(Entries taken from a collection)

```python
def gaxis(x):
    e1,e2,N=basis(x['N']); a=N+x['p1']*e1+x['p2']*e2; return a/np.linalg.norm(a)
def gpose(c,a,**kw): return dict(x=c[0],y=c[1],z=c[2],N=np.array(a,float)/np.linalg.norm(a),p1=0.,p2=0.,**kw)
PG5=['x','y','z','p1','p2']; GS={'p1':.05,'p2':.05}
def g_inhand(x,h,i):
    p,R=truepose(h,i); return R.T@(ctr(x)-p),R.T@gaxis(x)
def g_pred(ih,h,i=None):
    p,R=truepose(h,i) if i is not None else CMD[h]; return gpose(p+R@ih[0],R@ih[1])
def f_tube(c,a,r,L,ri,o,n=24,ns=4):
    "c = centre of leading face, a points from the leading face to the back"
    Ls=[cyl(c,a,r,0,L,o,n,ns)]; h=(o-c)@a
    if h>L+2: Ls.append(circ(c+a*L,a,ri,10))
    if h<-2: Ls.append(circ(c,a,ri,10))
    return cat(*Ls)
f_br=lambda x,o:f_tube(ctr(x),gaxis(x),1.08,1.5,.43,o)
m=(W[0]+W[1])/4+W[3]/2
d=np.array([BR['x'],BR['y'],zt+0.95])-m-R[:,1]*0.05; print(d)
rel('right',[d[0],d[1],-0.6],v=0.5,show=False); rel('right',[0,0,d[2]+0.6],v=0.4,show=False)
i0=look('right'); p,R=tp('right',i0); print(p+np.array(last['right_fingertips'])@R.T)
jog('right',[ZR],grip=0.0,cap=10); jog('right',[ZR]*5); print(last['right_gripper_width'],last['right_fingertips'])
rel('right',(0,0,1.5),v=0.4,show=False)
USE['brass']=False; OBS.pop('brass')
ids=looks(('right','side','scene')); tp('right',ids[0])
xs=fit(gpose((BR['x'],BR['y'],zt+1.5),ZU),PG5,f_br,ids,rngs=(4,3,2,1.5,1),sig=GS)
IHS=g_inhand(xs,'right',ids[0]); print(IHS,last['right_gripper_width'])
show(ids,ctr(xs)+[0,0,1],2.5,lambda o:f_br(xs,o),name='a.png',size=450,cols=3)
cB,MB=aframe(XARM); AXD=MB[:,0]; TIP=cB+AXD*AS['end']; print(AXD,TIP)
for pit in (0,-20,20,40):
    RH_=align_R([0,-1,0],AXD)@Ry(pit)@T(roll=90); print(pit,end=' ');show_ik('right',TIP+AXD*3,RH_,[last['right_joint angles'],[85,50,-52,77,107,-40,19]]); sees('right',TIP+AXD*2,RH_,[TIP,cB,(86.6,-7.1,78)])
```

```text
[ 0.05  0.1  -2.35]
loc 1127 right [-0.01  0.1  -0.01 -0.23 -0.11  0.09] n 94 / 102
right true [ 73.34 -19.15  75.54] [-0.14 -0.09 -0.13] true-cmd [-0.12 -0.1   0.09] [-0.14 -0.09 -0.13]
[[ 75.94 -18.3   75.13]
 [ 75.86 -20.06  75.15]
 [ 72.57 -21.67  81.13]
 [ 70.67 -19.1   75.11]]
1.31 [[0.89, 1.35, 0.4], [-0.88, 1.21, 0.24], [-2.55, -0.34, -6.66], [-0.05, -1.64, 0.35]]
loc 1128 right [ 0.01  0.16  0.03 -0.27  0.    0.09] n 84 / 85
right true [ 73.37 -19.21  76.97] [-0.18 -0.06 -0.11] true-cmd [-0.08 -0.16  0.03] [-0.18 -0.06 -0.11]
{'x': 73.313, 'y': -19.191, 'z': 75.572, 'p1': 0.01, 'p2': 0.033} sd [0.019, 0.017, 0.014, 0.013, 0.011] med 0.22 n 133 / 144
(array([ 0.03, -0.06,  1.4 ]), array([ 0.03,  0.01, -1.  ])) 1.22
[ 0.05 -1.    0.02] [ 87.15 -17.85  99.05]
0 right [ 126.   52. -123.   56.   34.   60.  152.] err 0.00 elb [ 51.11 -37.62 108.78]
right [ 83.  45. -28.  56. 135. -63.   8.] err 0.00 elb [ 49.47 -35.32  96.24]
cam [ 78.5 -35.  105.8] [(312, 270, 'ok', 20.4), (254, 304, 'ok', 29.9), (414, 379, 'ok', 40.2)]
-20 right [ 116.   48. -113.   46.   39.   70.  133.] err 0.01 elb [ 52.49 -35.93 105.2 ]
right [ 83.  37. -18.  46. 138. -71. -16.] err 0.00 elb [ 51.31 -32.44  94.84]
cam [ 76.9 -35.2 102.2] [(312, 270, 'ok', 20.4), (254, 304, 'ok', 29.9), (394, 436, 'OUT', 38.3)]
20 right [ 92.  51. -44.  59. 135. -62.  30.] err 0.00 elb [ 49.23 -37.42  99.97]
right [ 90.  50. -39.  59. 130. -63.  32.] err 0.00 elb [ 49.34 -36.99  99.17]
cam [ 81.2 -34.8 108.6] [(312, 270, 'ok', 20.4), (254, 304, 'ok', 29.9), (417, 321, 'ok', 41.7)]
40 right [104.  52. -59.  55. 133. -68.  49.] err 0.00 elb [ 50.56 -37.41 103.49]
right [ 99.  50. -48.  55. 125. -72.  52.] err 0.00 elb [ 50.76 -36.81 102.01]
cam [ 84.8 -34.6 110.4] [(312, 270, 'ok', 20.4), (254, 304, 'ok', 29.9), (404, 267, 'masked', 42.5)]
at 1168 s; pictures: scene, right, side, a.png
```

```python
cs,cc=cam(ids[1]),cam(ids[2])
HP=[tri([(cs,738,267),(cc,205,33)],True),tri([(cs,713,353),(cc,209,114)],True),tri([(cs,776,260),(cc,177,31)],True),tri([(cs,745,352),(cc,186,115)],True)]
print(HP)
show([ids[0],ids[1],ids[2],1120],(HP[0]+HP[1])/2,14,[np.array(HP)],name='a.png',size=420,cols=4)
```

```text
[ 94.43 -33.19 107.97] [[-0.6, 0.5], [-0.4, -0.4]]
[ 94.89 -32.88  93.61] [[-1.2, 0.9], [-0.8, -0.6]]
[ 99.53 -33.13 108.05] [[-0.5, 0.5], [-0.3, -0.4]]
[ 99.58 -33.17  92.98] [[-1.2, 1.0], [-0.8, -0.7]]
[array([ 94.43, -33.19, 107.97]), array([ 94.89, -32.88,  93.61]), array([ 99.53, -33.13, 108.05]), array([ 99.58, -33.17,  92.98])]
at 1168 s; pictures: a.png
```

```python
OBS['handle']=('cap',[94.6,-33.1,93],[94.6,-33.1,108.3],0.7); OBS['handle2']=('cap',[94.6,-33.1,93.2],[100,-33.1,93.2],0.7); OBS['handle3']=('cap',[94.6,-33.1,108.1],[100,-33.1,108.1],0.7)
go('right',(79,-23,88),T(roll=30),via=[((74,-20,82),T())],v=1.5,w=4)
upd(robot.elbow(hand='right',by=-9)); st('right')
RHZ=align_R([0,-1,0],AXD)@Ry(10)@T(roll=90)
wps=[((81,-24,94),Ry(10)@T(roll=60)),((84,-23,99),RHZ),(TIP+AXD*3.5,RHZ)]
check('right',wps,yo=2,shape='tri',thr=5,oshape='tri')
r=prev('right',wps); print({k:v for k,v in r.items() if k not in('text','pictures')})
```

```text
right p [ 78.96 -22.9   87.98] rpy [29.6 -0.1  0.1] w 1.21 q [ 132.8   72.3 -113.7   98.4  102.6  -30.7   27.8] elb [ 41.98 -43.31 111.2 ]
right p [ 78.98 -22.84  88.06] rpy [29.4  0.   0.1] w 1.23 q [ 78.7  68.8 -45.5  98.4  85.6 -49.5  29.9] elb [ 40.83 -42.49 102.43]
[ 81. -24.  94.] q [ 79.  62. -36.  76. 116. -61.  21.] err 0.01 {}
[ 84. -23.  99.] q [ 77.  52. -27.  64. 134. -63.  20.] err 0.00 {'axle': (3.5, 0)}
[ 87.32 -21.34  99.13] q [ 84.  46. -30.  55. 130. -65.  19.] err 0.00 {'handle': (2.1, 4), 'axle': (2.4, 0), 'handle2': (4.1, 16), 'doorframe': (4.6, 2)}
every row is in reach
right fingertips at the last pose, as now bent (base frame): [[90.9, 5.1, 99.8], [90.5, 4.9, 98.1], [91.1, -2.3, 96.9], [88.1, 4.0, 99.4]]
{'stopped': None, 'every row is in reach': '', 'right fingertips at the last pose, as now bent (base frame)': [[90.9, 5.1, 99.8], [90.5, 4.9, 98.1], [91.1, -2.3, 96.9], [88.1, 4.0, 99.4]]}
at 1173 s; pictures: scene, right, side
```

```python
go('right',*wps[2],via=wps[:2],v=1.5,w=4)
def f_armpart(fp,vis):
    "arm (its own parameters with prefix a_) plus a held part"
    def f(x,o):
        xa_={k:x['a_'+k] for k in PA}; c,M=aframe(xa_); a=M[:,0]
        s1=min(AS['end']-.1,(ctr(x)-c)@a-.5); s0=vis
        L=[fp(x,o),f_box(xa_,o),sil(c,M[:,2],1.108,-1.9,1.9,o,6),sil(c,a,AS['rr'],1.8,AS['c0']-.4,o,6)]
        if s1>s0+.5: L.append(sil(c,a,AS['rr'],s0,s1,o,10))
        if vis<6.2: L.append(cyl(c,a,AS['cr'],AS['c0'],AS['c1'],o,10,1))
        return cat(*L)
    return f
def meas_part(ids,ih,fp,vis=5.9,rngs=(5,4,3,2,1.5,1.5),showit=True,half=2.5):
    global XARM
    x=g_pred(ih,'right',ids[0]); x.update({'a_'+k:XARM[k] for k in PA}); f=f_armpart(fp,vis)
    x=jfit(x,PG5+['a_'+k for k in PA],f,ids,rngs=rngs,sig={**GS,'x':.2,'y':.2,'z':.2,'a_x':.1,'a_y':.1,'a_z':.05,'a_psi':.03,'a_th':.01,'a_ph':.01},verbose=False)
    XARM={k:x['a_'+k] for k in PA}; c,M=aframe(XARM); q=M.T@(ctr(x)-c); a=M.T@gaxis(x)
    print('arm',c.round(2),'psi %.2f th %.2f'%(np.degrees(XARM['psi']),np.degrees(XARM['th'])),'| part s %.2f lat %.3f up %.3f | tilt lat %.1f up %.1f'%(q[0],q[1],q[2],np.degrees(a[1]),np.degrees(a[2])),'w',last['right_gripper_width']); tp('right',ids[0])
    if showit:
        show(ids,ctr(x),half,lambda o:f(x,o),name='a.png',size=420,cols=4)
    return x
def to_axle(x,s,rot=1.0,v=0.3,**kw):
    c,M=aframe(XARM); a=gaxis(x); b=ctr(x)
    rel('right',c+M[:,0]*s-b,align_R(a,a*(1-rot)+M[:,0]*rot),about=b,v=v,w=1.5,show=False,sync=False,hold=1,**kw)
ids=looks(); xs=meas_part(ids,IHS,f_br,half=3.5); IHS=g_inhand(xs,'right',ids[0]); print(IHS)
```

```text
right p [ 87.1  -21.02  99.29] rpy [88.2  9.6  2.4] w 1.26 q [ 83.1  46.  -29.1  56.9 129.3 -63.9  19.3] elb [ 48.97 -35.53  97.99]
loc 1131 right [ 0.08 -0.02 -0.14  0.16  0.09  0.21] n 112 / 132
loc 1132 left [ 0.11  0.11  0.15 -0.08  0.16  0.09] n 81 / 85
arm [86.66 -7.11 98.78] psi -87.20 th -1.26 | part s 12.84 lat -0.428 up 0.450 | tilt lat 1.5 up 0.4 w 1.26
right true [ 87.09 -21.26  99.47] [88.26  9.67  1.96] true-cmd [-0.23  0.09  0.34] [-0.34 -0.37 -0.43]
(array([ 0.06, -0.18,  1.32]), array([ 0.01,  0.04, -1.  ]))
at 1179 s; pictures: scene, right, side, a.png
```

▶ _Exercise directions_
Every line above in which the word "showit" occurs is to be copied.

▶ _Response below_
def meas_part(ids,ih,fp,vis=5.9,rngs=(5,4,3,2,1.5,1.5),showit=True,half=2.5):
    if showit:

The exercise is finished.